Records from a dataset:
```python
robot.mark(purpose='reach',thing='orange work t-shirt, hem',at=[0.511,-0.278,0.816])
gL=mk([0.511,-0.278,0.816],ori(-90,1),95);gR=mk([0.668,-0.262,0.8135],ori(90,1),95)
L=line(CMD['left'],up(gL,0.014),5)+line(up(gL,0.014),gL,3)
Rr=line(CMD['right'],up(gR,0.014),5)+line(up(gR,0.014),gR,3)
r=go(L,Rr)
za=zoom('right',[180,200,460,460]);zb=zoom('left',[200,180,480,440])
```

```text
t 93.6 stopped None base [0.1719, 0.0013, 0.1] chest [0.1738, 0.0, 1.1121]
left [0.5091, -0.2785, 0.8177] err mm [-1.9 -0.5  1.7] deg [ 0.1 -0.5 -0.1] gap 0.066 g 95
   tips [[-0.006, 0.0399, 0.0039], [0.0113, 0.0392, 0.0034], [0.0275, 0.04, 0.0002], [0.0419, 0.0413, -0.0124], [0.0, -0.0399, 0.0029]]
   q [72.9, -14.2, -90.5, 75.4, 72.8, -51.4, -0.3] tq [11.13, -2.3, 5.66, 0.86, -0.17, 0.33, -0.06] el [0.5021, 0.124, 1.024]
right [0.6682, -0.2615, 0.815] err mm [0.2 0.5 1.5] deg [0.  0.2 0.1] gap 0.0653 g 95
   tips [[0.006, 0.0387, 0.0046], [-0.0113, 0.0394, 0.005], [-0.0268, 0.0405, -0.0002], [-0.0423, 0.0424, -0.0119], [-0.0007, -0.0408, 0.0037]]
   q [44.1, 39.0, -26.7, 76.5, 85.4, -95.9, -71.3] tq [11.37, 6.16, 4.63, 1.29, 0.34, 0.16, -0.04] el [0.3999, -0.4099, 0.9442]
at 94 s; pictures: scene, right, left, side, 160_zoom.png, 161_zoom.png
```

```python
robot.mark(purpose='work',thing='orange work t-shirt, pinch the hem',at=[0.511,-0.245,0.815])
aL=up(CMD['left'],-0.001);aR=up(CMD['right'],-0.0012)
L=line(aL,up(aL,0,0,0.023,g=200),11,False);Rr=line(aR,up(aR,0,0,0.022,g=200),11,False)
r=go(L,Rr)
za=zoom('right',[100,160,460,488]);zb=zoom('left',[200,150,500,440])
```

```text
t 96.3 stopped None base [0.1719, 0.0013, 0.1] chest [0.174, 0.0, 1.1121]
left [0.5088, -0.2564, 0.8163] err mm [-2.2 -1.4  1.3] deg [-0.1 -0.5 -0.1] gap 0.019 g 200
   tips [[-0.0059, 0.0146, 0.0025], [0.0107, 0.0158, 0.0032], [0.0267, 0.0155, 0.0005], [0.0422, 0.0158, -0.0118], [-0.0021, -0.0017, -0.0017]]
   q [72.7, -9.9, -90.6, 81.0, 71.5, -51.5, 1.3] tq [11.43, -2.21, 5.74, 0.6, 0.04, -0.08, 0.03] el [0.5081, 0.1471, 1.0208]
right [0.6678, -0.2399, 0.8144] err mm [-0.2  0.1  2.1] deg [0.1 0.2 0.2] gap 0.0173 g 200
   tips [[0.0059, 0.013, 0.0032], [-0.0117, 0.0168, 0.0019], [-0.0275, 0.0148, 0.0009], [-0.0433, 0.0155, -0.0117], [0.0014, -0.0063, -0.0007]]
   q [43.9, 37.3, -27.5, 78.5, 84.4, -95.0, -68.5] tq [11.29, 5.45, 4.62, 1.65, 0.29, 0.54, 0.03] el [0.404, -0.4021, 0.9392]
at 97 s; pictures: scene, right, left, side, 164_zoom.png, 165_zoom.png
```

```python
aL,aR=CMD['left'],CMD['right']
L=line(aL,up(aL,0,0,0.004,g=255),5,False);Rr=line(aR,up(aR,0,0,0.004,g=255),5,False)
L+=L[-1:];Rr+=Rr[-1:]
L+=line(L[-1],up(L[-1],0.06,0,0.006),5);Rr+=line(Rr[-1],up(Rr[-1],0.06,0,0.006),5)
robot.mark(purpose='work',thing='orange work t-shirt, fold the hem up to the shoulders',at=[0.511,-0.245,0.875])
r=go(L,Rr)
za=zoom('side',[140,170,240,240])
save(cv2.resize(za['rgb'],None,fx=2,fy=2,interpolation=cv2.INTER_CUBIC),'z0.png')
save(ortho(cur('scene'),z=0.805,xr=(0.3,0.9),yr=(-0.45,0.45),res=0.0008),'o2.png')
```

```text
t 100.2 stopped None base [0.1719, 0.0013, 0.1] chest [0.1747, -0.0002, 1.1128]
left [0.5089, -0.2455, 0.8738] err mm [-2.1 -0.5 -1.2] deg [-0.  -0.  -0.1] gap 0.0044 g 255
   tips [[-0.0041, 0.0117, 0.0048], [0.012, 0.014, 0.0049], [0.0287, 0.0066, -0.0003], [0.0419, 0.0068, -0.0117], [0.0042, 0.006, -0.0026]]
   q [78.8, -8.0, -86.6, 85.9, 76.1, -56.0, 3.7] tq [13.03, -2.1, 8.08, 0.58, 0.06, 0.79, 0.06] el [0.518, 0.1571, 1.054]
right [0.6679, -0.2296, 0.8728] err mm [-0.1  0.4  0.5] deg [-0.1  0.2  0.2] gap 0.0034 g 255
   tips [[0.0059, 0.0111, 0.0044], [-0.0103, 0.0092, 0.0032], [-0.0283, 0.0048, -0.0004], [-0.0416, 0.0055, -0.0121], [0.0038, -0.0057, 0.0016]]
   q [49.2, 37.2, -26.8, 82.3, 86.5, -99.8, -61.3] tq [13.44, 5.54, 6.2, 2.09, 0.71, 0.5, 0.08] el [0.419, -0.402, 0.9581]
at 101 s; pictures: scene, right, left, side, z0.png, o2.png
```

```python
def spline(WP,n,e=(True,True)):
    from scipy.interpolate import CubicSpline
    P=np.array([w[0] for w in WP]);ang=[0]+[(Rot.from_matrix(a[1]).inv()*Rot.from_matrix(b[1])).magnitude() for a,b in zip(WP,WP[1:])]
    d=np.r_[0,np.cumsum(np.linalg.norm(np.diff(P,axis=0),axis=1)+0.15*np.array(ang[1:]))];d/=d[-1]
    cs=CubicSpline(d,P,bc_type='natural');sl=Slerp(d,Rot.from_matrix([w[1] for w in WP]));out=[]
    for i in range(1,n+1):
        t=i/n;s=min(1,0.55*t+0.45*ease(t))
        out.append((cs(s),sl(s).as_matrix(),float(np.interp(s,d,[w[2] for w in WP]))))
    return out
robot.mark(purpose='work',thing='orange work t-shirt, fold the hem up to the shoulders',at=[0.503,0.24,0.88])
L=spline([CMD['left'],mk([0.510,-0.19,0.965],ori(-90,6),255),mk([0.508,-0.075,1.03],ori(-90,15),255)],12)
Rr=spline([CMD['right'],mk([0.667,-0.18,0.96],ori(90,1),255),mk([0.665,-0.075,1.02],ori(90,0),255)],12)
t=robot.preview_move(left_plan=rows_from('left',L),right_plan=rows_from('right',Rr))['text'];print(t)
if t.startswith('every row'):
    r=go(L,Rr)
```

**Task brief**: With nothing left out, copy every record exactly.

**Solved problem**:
```python
robot.mark(purpose='reach',thing='orange work t-shirt, hem',at=[0.511,-0.278,0.816])
gL=mk([0.511,-0.278,0.816],ori(-90,1),95);gR=mk([0.668,-0.262,0.8135],ori(90,1),95)
L=line(CMD['left'],up(gL,0.014),5)+line(up(gL,0.014),gL,3)
Rr=line(CMD['right'],up(gR,0.014),5)+line(up(gR,0.014),gR,3)
r=go(L,Rr)
za=zoom('right',[180,200,460,460]);zb=zoom('left',[200,180,480,440])
```

```text
t 93.6 stopped None base [0.1719, 0.0013, 0.1] chest [0.1738, 0.0, 1.1121]
left [0.5091, -0.2785, 0.8177] err mm [-1.9 -0.5  1.7] deg [ 0.1 -0.5 -0.1] gap 0.066 g 95
   tips [[-0.006, 0.0399, 0.0039], [0.0113, 0.0392, 0.0034], [0.0275, 0.04, 0.0002], [0.0419, 0.0413, -0.0124], [0.0, -0.0399, 0.0029]]
   q [72.9, -14.2, -90.5, 75.4, 72.8, -51.4, -0.3] tq [11.13, -2.3, 5.66, 0.86, -0.17, 0.33, -0.06] el [0.5021, 0.124, 1.024]
right [0.6682, -0.2615, 0.815] err mm [0.2 0.5 1.5] deg [0.  0.2 0.1] gap 0.0653 g 95
   tips [[0.006, 0.0387, 0.0046], [-0.0113, 0.0394, 0.005], [-0.0268, 0.0405, -0.0002], [-0.0423, 0.0424, -0.0119], [-0.0007, -0.0408, 0.0037]]
   q [44.1, 39.0, -26.7, 76.5, 85.4, -95.9, -71.3] tq [11.37, 6.16, 4.63, 1.29, 0.34, 0.16, -0.04] el [0.3999, -0.4099, 0.9442]
at 94 s; pictures: scene, right, left, side, 160_zoom.png, 161_zoom.png
```

```python
robot.mark(purpose='work',thing='orange work t-shirt, pinch the hem',at=[0.511,-0.245,0.815])
aL=up(CMD['left'],-0.001);aR=up(CMD['right'],-0.0012)
L=line(aL,up(aL,0,0,0.023,g=200),11,False);Rr=line(aR,up(aR,0,0,0.022,g=200),11,False)
r=go(L,Rr)
za=zoom('right',[100,160,460,488]);zb=zoom('left',[200,150,500,440])
```

```text
t 96.3 stopped None base [0.1719, 0.0013, 0.1] chest [0.174, 0.0, 1.1121]
left [0.5088, -0.2564, 0.8163] err mm [-2.2 -1.4  1.3] deg [-0.1 -0.5 -0.1] gap 0.019 g 200
   tips [[-0.0059, 0.0146, 0.0025], [0.0107, 0.0158, 0.0032], [0.0267, 0.0155, 0.0005], [0.0422, 0.0158, -0.0118], [-0.0021, -0.0017, -0.0017]]
   q [72.7, -9.9, -90.6, 81.0, 71.5, -51.5, 1.3] tq [11.43, -2.21, 5.74, 0.6, 0.04, -0.08, 0.03] el [0.5081, 0.1471, 1.0208]
right [0.6678, -0.2399, 0.8144] err mm [-0.2  0.1  2.1] deg [0.1 0.2 0.2] gap 0.0173 g 200
   tips [[0.0059, 0.013, 0.0032], [-0.0117, 0.0168, 0.0019], [-0.0275, 0.0148, 0.0009], [-0.0433, 0.0155, -0.0117], [0.0014, -0.0063, -0.0007]]
   q [43.9, 37.3, -27.5, 78.5, 84.4, -95.0, -68.5] tq [11.29, 5.45, 4.62, 1.65, 0.29, 0.54, 0.03] el [0.404, -0.4021, 0.9392]
at 97 s; pictures: scene, right, left, side, 164_zoom.png, 165_zoom.png
```

```python
aL,aR=CMD['left'],CMD['right']
L=line(aL,up(aL,0,0,0.004,g=255),5,False);Rr=line(aR,up(aR,0,0,0.004,g=255),5,False)
L+=L[-1:];Rr+=Rr[-1:]
L+=line(L[-1],up(L[-1],0.06,0,0.006),5);Rr+=line(Rr[-1],up(Rr[-1],0.06,0,0.006),5)
robot.mark(purpose='work',thing='orange work t-shirt, fold the hem up to the shoulders',at=[0.511,-0.245,0.875])
r=go(L,Rr)
za=zoom('side',[140,170,240,240])
save(cv2.resize(za['rgb'],None,fx=2,fy=2,interpolation=cv2.INTER_CUBIC),'z0.png')
save(ortho(cur('scene'),z=0.805,xr=(0.3,0.9),yr=(-0.45,0.45),res=0.0008),'o2.png')
```

```text
t 100.2 stopped None base [0.1719, 0.0013, 0.1] chest [0.1747, -0.0002, 1.1128]
left [0.5089, -0.2455, 0.8738] err mm [-2.1 -0.5 -1.2] deg [-0.  -0.  -0.1] gap 0.0044 g 255
   tips [[-0.0041, 0.0117, 0.0048], [0.012, 0.014, 0.0049], [0.0287, 0.0066, -0.0003], [0.0419, 0.0068, -0.0117], [0.0042, 0.006, -0.0026]]
   q [78.8, -8.0, -86.6, 85.9, 76.1, -56.0, 3.7] tq [13.03, -2.1, 8.08, 0.58, 0.06, 0.79, 0.06] el [0.518, 0.1571, 1.054]
right [0.6679, -0.2296, 0.8728] err mm [-0.1  0.4  0.5] deg [-0.1  0.2  0.2] gap 0.0034 g 255
   tips [[0.0059, 0.0111, 0.0044], [-0.0103, 0.0092, 0.0032], [-0.0283, 0.0048, -0.0004], [-0.0416, 0.0055, -0.0121], [0.0038, -0.0057, 0.0016]]
   q [49.2, 37.2, -26.8, 82.3, 86.5, -99.8, -61.3] tq [13.44, 5.54, 6.2, 2.09, 0.71, 0.5, 0.08] el [0.419, -0.402, 0.9581]
at 101 s; pictures: scene, right, left, side, z0.png, o2.png
```

```python
def spline(WP,n,e=(True,True)):
    from scipy.interpolate import CubicSpline
    P=np.array([w[0] for w in WP]);ang=[0]+[(Rot.from_matrix(a[1]).inv()*Rot.from_matrix(b[1])).magnitude() for a,b in zip(WP,WP[1:])]
    d=np.r_[0,np.cumsum(np.linalg.norm(np.diff(P,axis=0),axis=1)+0.15*np.array(ang[1:]))];d/=d[-1]
    cs=CubicSpline(d,P,bc_type='natural');sl=Slerp(d,Rot.from_matrix([w[1] for w in WP]));out=[]
    for i in range(1,n+1):
        t=i/n;s=min(1,0.55*t+0.45*ease(t))
        out.append((cs(s),sl(s).as_matrix(),float(np.interp(s,d,[w[2] for w in WP]))))
    return out
robot.mark(purpose='work',thing='orange work t-shirt, fold the hem up to the shoulders',at=[0.503,0.24,0.88])
L=spline([CMD['left'],mk([0.510,-0.19,0.965],ori(-90,6),255),mk([0.508,-0.075,1.03],ori(-90,15),255)],12)
Rr=spline([CMD['right'],mk([0.667,-0.18,0.96],ori(90,1),255),mk([0.665,-0.075,1.02],ori(90,0),255)],12)
t=robot.preview_move(left_plan=rows_from('left',L),right_plan=rows_from('right',Rr))['text'];print(t)
if t.startswith('every row'):
    r=go(L,Rr)
```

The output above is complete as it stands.